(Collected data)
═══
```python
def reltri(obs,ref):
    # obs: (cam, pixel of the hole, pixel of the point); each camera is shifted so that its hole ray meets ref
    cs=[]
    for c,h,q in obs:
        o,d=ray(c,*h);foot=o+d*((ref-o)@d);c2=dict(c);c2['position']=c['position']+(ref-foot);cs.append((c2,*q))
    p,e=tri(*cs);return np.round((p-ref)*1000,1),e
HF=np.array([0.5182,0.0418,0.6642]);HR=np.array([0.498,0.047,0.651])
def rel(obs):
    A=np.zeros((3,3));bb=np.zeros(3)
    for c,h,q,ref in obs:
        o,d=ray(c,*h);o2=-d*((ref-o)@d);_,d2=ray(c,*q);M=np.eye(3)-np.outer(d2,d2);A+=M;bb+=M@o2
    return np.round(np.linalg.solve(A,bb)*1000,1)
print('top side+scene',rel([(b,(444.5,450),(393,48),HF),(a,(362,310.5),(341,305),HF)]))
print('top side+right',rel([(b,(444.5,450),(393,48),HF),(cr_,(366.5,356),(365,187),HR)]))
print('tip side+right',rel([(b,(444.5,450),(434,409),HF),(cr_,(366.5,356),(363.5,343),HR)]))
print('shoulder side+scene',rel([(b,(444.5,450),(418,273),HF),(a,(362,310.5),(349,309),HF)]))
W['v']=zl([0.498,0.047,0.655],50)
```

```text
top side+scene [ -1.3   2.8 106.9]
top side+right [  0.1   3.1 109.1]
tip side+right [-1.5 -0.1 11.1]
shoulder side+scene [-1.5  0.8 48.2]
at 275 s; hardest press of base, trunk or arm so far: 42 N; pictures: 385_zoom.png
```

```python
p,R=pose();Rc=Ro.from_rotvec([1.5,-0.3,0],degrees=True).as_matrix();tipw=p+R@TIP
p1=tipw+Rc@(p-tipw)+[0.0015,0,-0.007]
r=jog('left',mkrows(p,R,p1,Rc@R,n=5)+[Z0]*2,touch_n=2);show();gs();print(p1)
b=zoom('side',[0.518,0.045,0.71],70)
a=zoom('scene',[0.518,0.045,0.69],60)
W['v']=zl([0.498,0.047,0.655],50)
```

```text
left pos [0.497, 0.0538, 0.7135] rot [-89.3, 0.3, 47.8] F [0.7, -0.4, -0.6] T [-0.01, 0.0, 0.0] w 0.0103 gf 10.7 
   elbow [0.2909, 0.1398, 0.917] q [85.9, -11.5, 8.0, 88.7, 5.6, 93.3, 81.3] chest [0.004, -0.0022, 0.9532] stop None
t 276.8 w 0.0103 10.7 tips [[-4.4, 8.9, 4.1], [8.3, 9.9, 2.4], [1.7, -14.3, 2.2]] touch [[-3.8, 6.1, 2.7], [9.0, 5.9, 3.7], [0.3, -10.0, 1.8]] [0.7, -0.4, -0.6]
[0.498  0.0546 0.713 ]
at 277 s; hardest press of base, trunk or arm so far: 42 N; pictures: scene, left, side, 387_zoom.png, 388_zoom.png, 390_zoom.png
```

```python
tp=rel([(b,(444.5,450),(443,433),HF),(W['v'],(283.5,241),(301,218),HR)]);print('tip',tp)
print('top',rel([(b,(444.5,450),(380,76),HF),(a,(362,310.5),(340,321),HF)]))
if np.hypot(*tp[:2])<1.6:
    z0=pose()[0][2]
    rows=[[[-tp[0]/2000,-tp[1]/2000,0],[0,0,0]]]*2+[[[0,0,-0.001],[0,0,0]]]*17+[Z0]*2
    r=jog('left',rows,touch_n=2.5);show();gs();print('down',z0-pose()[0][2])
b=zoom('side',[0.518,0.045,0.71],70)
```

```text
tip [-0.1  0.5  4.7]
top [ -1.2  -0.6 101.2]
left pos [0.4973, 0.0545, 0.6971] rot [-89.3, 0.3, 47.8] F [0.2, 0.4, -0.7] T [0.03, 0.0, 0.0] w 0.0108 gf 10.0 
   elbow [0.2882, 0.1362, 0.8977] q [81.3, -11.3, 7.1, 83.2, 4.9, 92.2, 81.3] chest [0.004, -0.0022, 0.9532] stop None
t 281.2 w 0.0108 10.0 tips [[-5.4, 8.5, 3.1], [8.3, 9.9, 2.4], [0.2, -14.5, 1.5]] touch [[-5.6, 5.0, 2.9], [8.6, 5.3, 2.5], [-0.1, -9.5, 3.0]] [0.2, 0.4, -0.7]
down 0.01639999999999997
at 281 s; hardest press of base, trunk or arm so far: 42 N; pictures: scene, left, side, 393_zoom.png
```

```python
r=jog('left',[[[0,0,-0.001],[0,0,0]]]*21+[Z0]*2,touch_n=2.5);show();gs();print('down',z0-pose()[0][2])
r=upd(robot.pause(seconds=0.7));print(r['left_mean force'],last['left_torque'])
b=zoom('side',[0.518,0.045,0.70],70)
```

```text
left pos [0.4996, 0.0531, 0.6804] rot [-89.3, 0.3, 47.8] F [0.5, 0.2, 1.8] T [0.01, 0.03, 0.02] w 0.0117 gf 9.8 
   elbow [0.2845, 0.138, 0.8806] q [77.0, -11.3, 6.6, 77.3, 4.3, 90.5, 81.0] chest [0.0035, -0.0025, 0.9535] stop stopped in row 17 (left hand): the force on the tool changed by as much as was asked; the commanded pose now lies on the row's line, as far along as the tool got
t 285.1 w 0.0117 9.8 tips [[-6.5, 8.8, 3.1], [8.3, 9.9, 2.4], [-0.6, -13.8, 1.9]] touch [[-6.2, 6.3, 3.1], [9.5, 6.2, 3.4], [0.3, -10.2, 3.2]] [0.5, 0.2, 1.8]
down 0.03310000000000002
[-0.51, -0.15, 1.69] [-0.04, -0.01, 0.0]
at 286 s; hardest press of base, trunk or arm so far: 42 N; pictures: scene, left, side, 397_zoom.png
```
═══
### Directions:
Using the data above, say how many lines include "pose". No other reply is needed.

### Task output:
5